Soekarno dan Ratna Sari Dewi, Kisah Cinta Lintas Negara yang Bertahan di Tengah Badai Sejarah Indonesia

M. Helmi Nurhisam • Dipublikasikan Selasa, 18 Agustus 2026 | 17:30 WIB
Kisah cinta Soekarno dan Ratna Sari Dewi menjadi romansa lintas negara yang diuji gejolak politik Indonesia hingga perubahan kekuasaan era 1960-an.(Pinterest)
Kisah cinta Soekarno dan Ratna Sari Dewi menjadi romansa lintas negara yang diuji gejolak politik Indonesia hingga perubahan kekuasaan era 1960-an.(Pinterest)

JAKARTA – Di balik kiprah Soekarno sebagai Presiden pertama Republik Indonesia, tersimpan kisah cinta yang hingga kini masih menarik perhatian publik. Hubungannya dengan Ratna Sari Dewi, perempuan asal Jepang yang lahir dengan nama Naoko Nemoto, menjadi salah satu romansa paling ikonik dalam sejarah Indonesia.

Kisah mereka bermula dari sebuah pertemuan saat kunjungan diplomatik Soekarno ke Jepang pada akhir 1950-an. Hubungan yang awalnya berawal dari perkenalan kemudian berkembang menjadi pernikahan yang menyatukan dua budaya berbeda. Namun, perjalanan cinta tersebut berlangsung di tengah situasi politik Indonesia yang terus bergejolak hingga akhirnya memengaruhi kehidupan pribadi keduanya.
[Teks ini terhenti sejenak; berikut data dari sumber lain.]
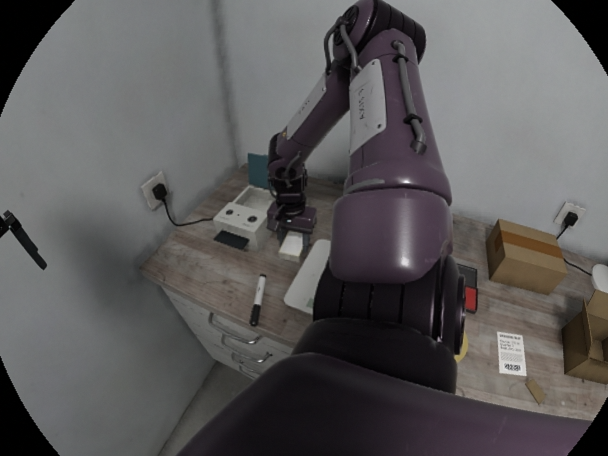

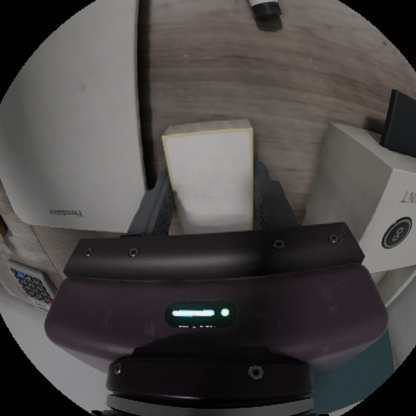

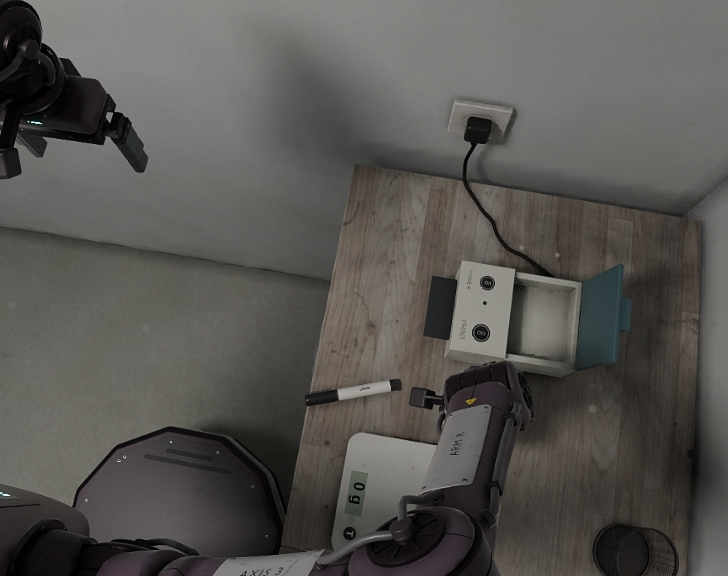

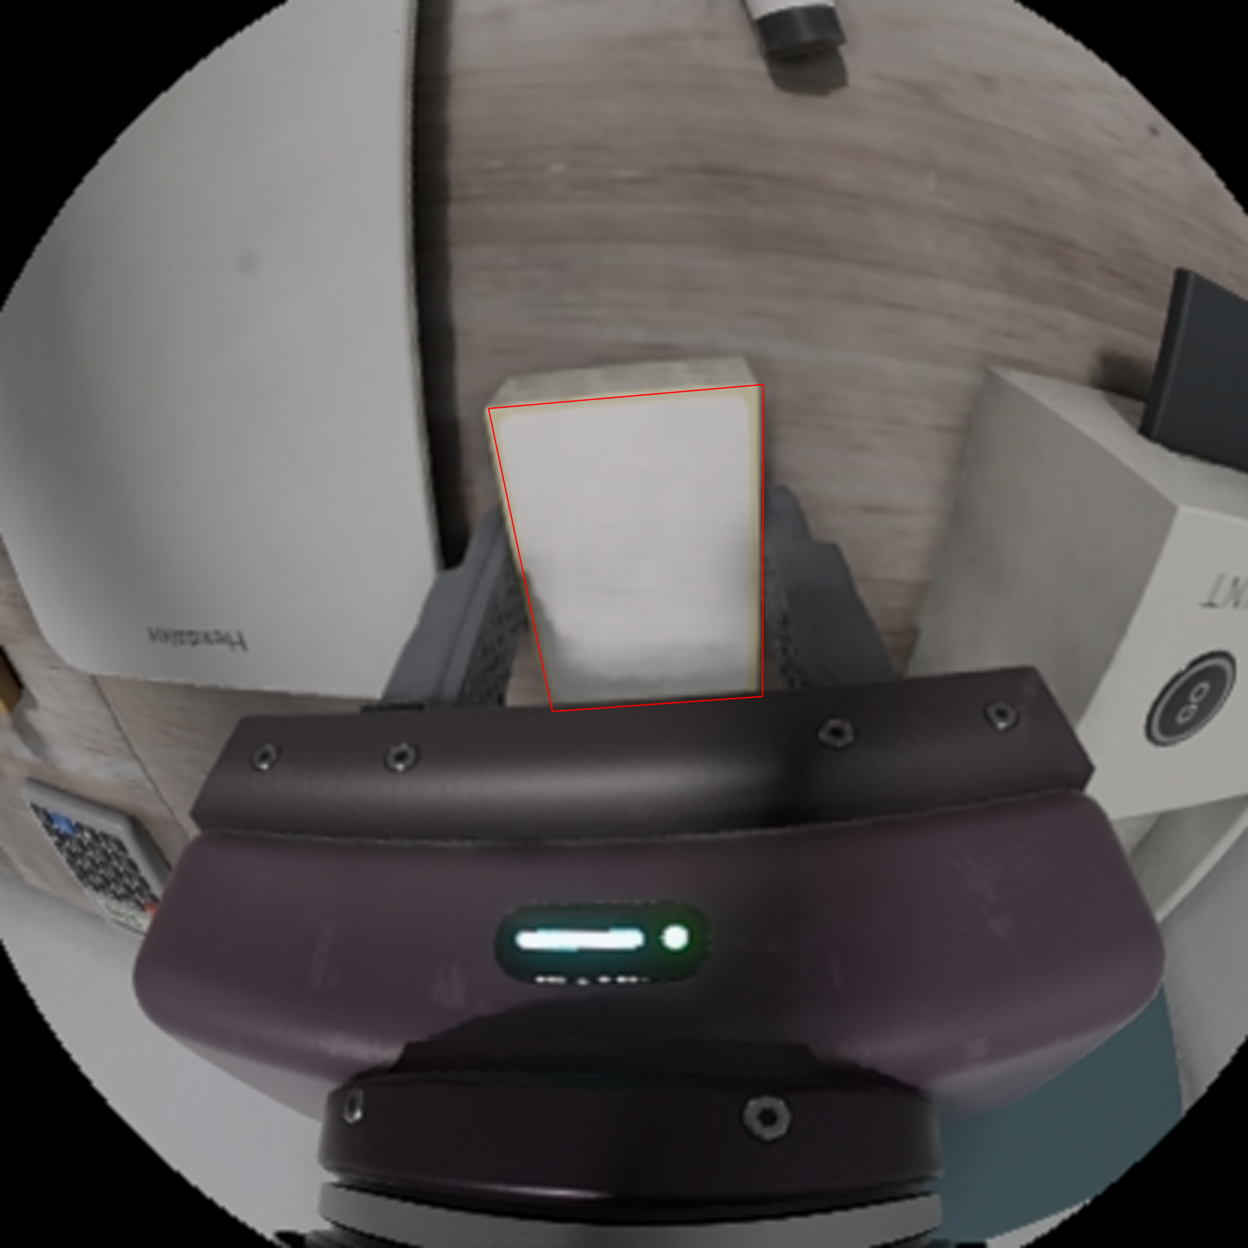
Meski harus berpisah akibat perubahan politik, kisah Soekarno dan Ratna Sari Dewi tetap dikenang sebagai bagian dari sejarah yang memperlihatkan sisi manusiawi seorang pemimpin bangsa.

Baca Juga: Hayden Panettiere Meninggal Dunia di Usia 36 Tahun, Riwayat Kecanduan Kembali Jadi Sorotan

Pertemuan Soekarno dan Naoko Nemoto di Jepang

Perjalanan cinta ini bermula pada 1959 ketika Soekarno melakukan kunjungan kenegaraan ke Jepang.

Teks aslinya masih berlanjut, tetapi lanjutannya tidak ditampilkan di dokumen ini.